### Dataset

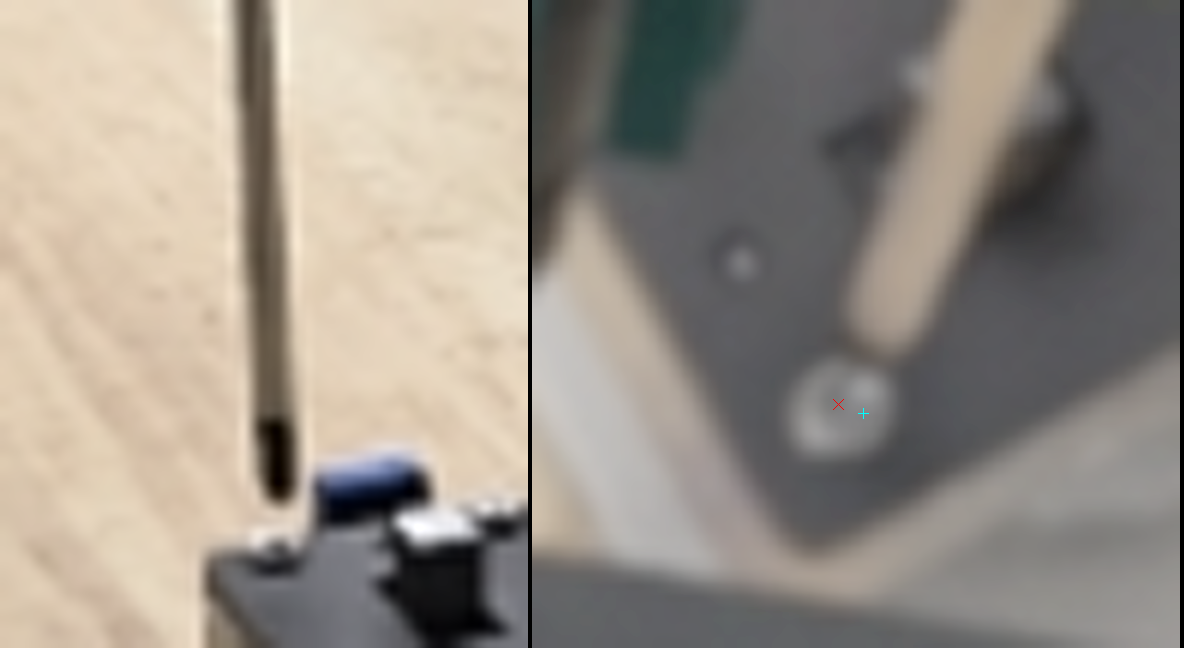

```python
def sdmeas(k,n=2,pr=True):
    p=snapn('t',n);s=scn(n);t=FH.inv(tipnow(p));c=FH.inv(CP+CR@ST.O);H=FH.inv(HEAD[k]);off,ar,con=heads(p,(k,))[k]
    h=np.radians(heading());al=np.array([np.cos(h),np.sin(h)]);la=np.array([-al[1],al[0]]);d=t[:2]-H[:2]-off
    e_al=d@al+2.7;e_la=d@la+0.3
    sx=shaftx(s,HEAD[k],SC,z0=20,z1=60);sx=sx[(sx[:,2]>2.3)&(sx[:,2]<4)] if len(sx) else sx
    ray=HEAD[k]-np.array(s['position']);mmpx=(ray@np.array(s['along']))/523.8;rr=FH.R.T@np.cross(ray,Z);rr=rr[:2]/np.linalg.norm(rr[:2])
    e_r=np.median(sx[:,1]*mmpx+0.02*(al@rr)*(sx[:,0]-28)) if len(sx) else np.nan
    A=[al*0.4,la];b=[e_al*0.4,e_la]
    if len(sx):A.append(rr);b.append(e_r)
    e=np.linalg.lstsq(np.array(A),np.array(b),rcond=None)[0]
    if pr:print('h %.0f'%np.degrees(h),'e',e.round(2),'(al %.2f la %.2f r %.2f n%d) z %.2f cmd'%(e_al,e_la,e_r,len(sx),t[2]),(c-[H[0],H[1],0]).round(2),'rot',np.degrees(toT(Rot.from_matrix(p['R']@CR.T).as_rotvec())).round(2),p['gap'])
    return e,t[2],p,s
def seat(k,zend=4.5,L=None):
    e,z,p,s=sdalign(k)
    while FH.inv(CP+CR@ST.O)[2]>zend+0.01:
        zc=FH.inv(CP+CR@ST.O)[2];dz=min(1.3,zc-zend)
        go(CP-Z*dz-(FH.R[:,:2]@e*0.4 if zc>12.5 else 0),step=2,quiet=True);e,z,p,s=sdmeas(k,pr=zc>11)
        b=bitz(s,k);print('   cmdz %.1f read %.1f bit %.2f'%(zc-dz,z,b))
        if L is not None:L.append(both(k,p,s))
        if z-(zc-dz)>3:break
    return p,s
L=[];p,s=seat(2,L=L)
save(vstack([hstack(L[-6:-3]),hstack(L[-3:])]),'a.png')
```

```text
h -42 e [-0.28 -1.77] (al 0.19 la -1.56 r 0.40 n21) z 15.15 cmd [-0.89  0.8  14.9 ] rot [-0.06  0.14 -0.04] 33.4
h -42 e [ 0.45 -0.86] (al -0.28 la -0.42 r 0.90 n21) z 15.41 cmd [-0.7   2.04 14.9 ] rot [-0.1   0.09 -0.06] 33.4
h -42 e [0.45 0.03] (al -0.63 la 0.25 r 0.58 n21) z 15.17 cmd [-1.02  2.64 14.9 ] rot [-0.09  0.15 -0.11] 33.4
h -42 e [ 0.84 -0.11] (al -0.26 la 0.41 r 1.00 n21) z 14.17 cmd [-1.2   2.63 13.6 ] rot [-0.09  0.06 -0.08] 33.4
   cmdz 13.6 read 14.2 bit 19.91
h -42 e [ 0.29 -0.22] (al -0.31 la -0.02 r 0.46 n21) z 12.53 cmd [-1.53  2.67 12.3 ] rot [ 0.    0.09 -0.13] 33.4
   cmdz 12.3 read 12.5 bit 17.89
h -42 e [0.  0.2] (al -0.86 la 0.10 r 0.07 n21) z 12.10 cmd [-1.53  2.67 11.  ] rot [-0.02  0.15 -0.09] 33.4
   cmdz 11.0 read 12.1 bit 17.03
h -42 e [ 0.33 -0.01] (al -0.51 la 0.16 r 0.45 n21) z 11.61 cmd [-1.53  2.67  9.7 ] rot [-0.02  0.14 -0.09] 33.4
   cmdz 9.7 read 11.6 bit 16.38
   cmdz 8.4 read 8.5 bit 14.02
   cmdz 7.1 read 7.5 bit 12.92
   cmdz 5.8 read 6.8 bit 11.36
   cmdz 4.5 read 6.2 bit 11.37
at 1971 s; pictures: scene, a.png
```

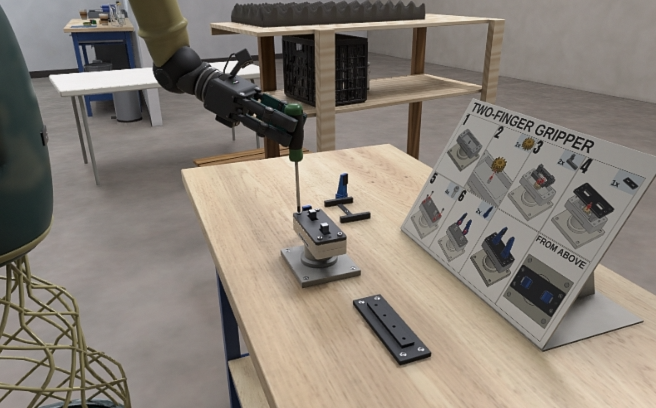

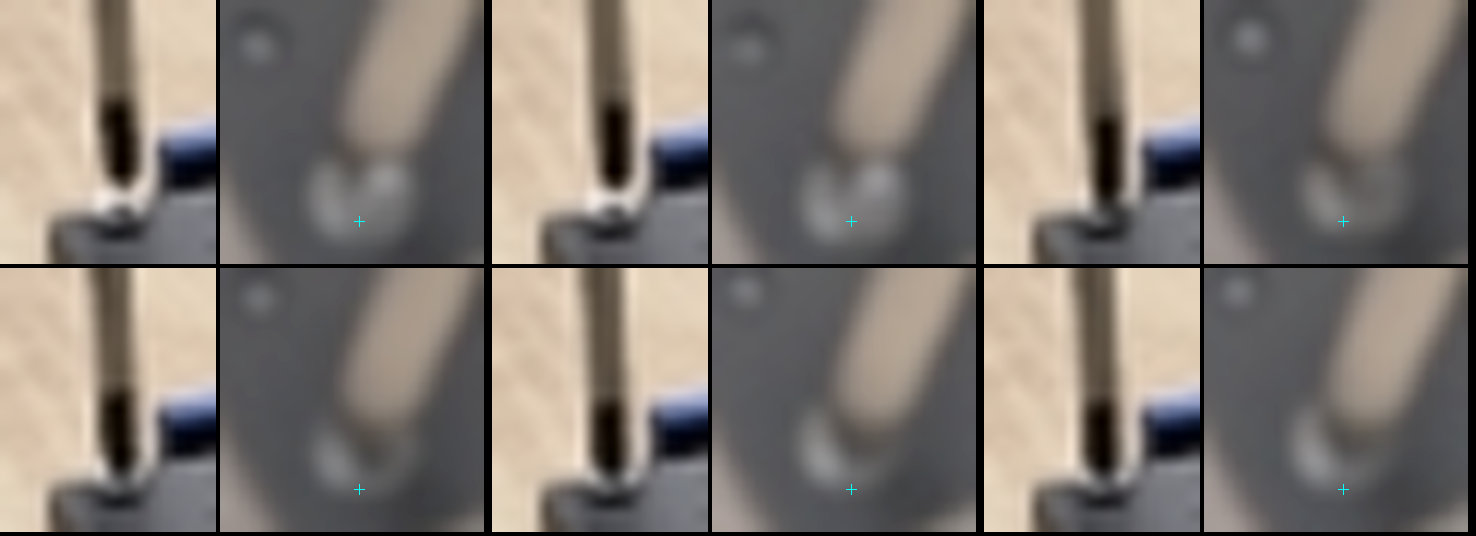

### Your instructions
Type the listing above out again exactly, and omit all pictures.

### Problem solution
```python
def sdmeas(k,n=2,pr=True):
    p=snapn('t',n);s=scn(n);t=FH.inv(tipnow(p));c=FH.inv(CP+CR@ST.O);H=FH.inv(HEAD[k]);off,ar,con=heads(p,(k,))[k]
    h=np.radians(heading());al=np.array([np.cos(h),np.sin(h)]);la=np.array([-al[1],al[0]]);d=t[:2]-H[:2]-off
    e_al=d@al+2.7;e_la=d@la+0.3
    sx=shaftx(s,HEAD[k],SC,z0=20,z1=60);sx=sx[(sx[:,2]>2.3)&(sx[:,2]<4)] if len(sx) else sx
    ray=HEAD[k]-np.array(s['position']);mmpx=(ray@np.array(s['along']))/523.8;rr=FH.R.T@np.cross(ray,Z);rr=rr[:2]/np.linalg.norm(rr[:2])
    e_r=np.median(sx[:,1]*mmpx+0.02*(al@rr)*(sx[:,0]-28)) if len(sx) else np.nan
    A=[al*0.4,la];b=[e_al*0.4,e_la]
    if len(sx):A.append(rr);b.append(e_r)
    e=np.linalg.lstsq(np.array(A),np.array(b),rcond=None)[0]
    if pr:print('h %.0f'%np.degrees(h),'e',e.round(2),'(al %.2f la %.2f r %.2f n%d) z %.2f cmd'%(e_al,e_la,e_r,len(sx),t[2]),(c-[H[0],H[1],0]).round(2),'rot',np.degrees(toT(Rot.from_matrix(p['R']@CR.T).as_rotvec())).round(2),p['gap'])
    return e,t[2],p,s
def seat(k,zend=4.5,L=None):
    e,z,p,s=sdalign(k)
    while FH.inv(CP+CR@ST.O)[2]>zend+0.01:
        zc=FH.inv(CP+CR@ST.O)[2];dz=min(1.3,zc-zend)
        go(CP-Z*dz-(FH.R[:,:2]@e*0.4 if zc>12.5 else 0),step=2,quiet=True);e,z,p,s=sdmeas(k,pr=zc>11)
        b=bitz(s,k);print('   cmdz %.1f read %.1f bit %.2f'%(zc-dz,z,b))
        if L is not None:L.append(both(k,p,s))
        if z-(zc-dz)>3:break
    return p,s
L=[];p,s=seat(2,L=L)
save(vstack([hstack(L[-6:-3]),hstack(L[-3:])]),'a.png')
```

```text
h -42 e [-0.28 -1.77] (al 0.19 la -1.56 r 0.40 n21) z 15.15 cmd [-0.89  0.8  14.9 ] rot [-0.06  0.14 -0.04] 33.4
h -42 e [ 0.45 -0.86] (al -0.28 la -0.42 r 0.90 n21) z 15.41 cmd [-0.7   2.04 14.9 ] rot [-0.1   0.09 -0.06] 33.4
h -42 e [0.45 0.03] (al -0.63 la 0.25 r 0.58 n21) z 15.17 cmd [-1.02  2.64 14.9 ] rot [-0.09  0.15 -0.11] 33.4
h -42 e [ 0.84 -0.11] (al -0.26 la 0.41 r 1.00 n21) z 14.17 cmd [-1.2   2.63 13.6 ] rot [-0.09  0.06 -0.08] 33.4
   cmdz 13.6 read 14.2 bit 19.91
h -42 e [ 0.29 -0.22] (al -0.31 la -0.02 r 0.46 n21) z 12.53 cmd [-1.53  2.67 12.3 ] rot [ 0.    0.09 -0.13] 33.4
   cmdz 12.3 read 12.5 bit 17.89
h -42 e [0.  0.2] (al -0.86 la 0.10 r 0.07 n21) z 12.10 cmd [-1.53  2.67 11.  ] rot [-0.02  0.15 -0.09] 33.4
   cmdz 11.0 read 12.1 bit 17.03
h -42 e [ 0.33 -0.01] (al -0.51 la 0.16 r 0.45 n21) z 11.61 cmd [-1.53  2.67  9.7 ] rot [-0.02  0.14 -0.09] 33.4
   cmdz 9.7 read 11.6 bit 16.38
   cmdz 8.4 read 8.5 bit 14.02
   cmdz 7.1 read 7.5 bit 12.92
   cmdz 5.8 read 6.8 bit 11.36
   cmdz 4.5 read 6.2 bit 11.37
at 1971 s; pictures: scene, a.png
```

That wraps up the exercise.